The national flag is isolated and a forest of foreign flags surrounds the country. Flags from distant and nearby states, with conflicting stories and differing grudges. A Chechen man comes to kill a Syrian in favor of the regime, or an Afghan comes to kill a Syrian in favor of the opposition…

The hurricane exposes us. Countries that used to boast about their cohesion are divided and fragmented. A country, which used to have a powerful role, has become very frail to the extent that seeing its population getting killed is no longer a shock.

The country, which used to be a main player on the regional map, has become a playground for small armies, which are drawing with Syrian blood tiny maps protected by international or regional powers… areas of influence… and a decision that is lost in nearby and distant capitals…

Hurricanes expose us. They reveal that we are futile countries, lost peoples, and wasted institutions. No army saves the country from outer dangers. Security does not save the citizen from criminals. The Constitution does not protect people’s rights. The courts do not dare harass the perpetrators.

The hurricane shakes us. Our country becomes a platform for all kinds of newcomers, as if we were a testing ground for bombs and knives, for those seeking alternative wars, and those carrying ideas that are more treacherous than daggers, for the promoters of policies of revenge, for those wanting to change the balance of powers by using people’s blood, for the promoters of injustice and darkness, and for cruelty in all its forms.

The fury of nature can uproot a roof, smash cars and break columns, but it cannot dismantle a state and fragment a map. The absence of a real state is what triggers hurricanes. Outside storms cannot uproot a nation that is built on the values citizenship and justice; a state with a constitution that guarantees the rights of citizens and defines mechanisms for the rotation of power and for improvement.

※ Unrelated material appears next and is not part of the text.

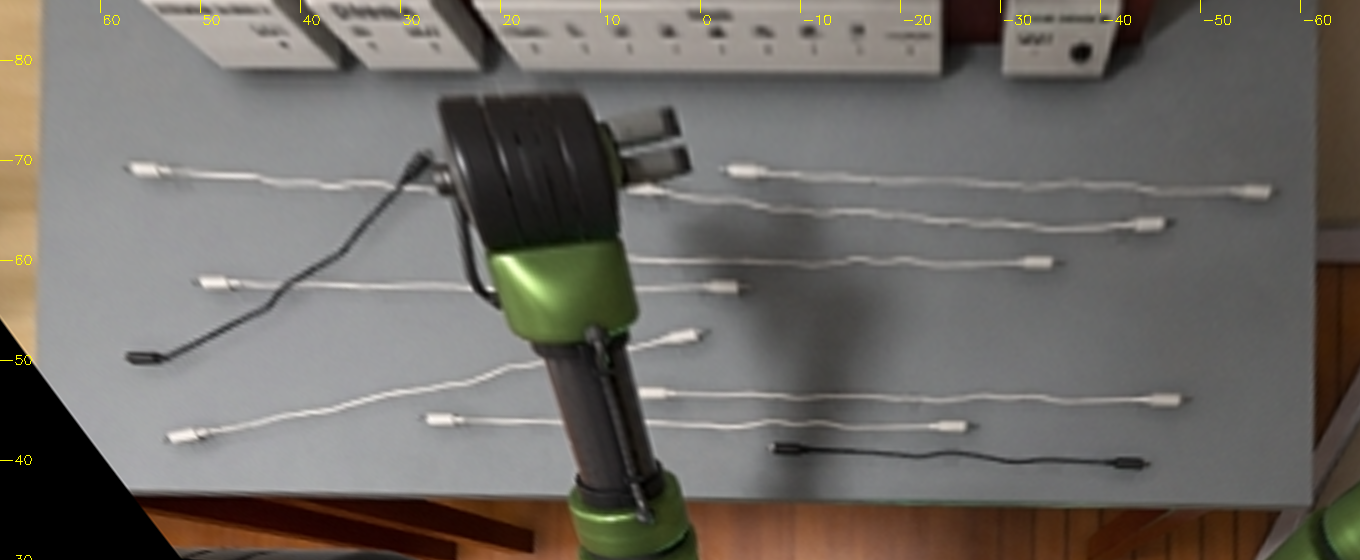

Internal gaps are the first ally for the poisonous wind coming from outside. Feelings of marginalization tempt some people to jump out of the train and plant bombs to blow it up or change its trajectory.

I am an Arab and I only want Iraq to be a stable, prosperous and natural country that plays its role in its surrounding environment and leads its citizens to the future. Who governs Iraq is a matter that must be left to the Iraqis on the basis of citizenship and democracy that guarantees rights of minorities before those of the majority.

I am an Arab and I only want Syria to be a stable and prosperous country that plays its natural role in its surrounding environment… A country, which does not live in the shadow of a forest of flags that have infiltrated from conflicting locations to deepen the wounds of the Syrian components… A state, which poses no danger to itself or to its neighbors…

The issue of who governs Syria must be resolved by the Syrian people under a constitution based on citizenship and justice.

The absence of a fair, modern state transforms minorities into buried mines. The absence of an actual state makes the land favorable to hurricanes. The first lesson learned from hurricanes is to re-install the idea of the state, which applies its constitution and practices on all citizens, as citizens of one nation; not guns to be used by the leaders at the moment of collapse.